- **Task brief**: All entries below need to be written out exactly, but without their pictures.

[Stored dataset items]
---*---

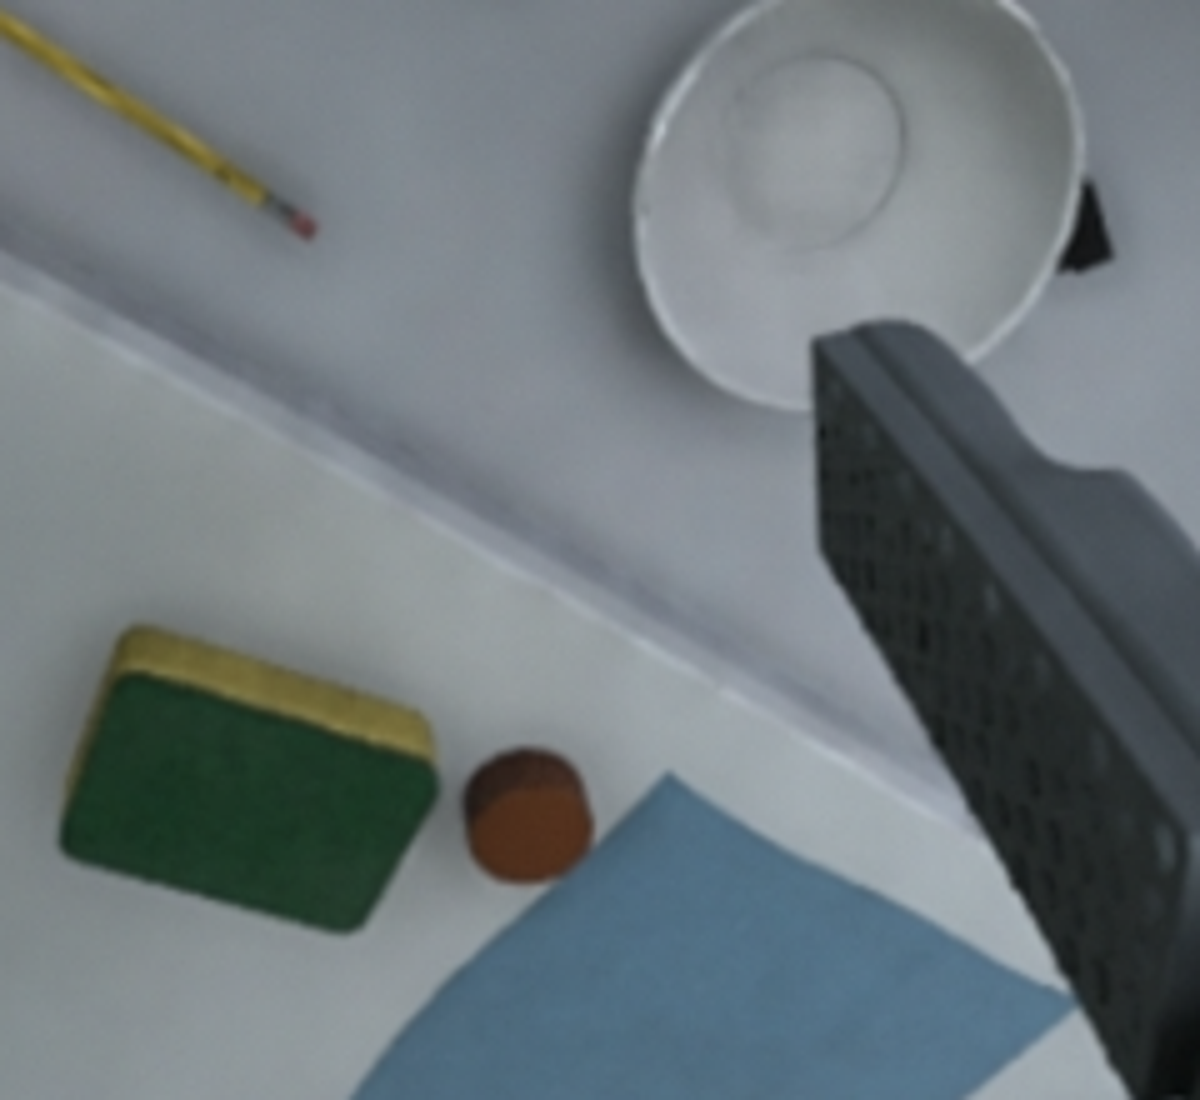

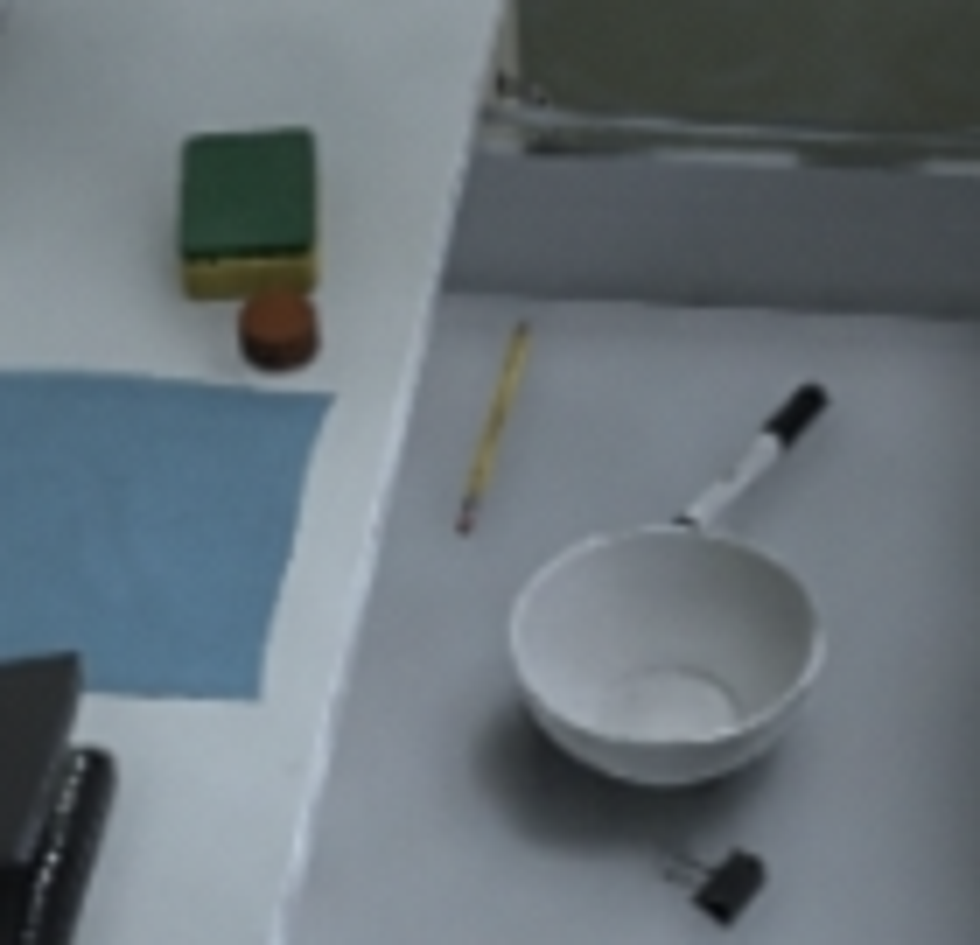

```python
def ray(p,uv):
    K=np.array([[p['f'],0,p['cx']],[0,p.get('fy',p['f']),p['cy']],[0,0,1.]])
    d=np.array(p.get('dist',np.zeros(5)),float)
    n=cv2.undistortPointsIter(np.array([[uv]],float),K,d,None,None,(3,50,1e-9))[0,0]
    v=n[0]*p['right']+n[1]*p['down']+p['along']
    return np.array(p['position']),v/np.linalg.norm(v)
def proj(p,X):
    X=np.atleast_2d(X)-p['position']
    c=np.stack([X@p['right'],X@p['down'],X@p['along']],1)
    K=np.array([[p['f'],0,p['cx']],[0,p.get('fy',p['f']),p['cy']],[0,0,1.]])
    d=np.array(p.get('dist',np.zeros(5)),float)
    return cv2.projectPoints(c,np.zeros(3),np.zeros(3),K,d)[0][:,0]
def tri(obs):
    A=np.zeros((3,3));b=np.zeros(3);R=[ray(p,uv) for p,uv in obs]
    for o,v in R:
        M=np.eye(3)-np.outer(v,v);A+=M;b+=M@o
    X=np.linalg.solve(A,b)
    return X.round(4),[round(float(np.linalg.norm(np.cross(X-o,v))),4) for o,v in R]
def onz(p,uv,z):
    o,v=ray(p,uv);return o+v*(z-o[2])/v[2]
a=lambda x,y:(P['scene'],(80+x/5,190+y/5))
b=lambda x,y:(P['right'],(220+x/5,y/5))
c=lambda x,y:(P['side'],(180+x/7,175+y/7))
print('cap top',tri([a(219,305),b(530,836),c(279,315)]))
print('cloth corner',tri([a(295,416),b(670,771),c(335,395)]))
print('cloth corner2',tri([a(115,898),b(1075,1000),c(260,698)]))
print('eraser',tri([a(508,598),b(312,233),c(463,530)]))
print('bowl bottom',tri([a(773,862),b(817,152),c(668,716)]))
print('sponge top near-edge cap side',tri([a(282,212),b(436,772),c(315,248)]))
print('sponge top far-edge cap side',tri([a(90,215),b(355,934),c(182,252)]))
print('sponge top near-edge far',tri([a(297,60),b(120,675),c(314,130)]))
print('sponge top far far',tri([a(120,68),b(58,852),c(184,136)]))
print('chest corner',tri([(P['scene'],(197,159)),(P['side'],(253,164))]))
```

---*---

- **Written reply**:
```python
def ray(p,uv):
    K=np.array([[p['f'],0,p['cx']],[0,p.get('fy',p['f']),p['cy']],[0,0,1.]])
    d=np.array(p.get('dist',np.zeros(5)),float)
    n=cv2.undistortPointsIter(np.array([[uv]],float),K,d,None,None,(3,50,1e-9))[0,0]
    v=n[0]*p['right']+n[1]*p['down']+p['along']
    return np.array(p['position']),v/np.linalg.norm(v)
def proj(p,X):
    X=np.atleast_2d(X)-p['position']
    c=np.stack([X@p['right'],X@p['down'],X@p['along']],1)
    K=np.array([[p['f'],0,p['cx']],[0,p.get('fy',p['f']),p['cy']],[0,0,1.]])
    d=np.array(p.get('dist',np.zeros(5)),float)
    return cv2.projectPoints(c,np.zeros(3),np.zeros(3),K,d)[0][:,0]
def tri(obs):
    A=np.zeros((3,3));b=np.zeros(3);R=[ray(p,uv) for p,uv in obs]
    for o,v in R:
        M=np.eye(3)-np.outer(v,v);A+=M;b+=M@o
    X=np.linalg.solve(A,b)
    return X.round(4),[round(float(np.linalg.norm(np.cross(X-o,v))),4) for o,v in R]
def onz(p,uv,z):
    o,v=ray(p,uv);return o+v*(z-o[2])/v[2]
a=lambda x,y:(P['scene'],(80+x/5,190+y/5))
b=lambda x,y:(P['right'],(220+x/5,y/5))
c=lambda x,y:(P['side'],(180+x/7,175+y/7))
print('cap top',tri([a(219,305),b(530,836),c(279,315)]))
print('cloth corner',tri([a(295,416),b(670,771),c(335,395)]))
print('cloth corner2',tri([a(115,898),b(1075,1000),c(260,698)]))
print('eraser',tri([a(508,598),b(312,233),c(463,530)]))
print('bowl bottom',tri([a(773,862),b(817,152),c(668,716)]))
print('sponge top near-edge cap side',tri([a(282,212),b(436,772),c(315,248)]))
print('sponge top far-edge cap side',tri([a(90,215),b(355,934),c(182,252)]))
print('sponge top near-edge far',tri([a(297,60),b(120,675),c(314,130)]))
print('sponge top far far',tri([a(120,68),b(58,852),c(184,136)]))
print('chest corner',tri([(P['scene'],(197,159)),(P['side'],(253,164))]))
```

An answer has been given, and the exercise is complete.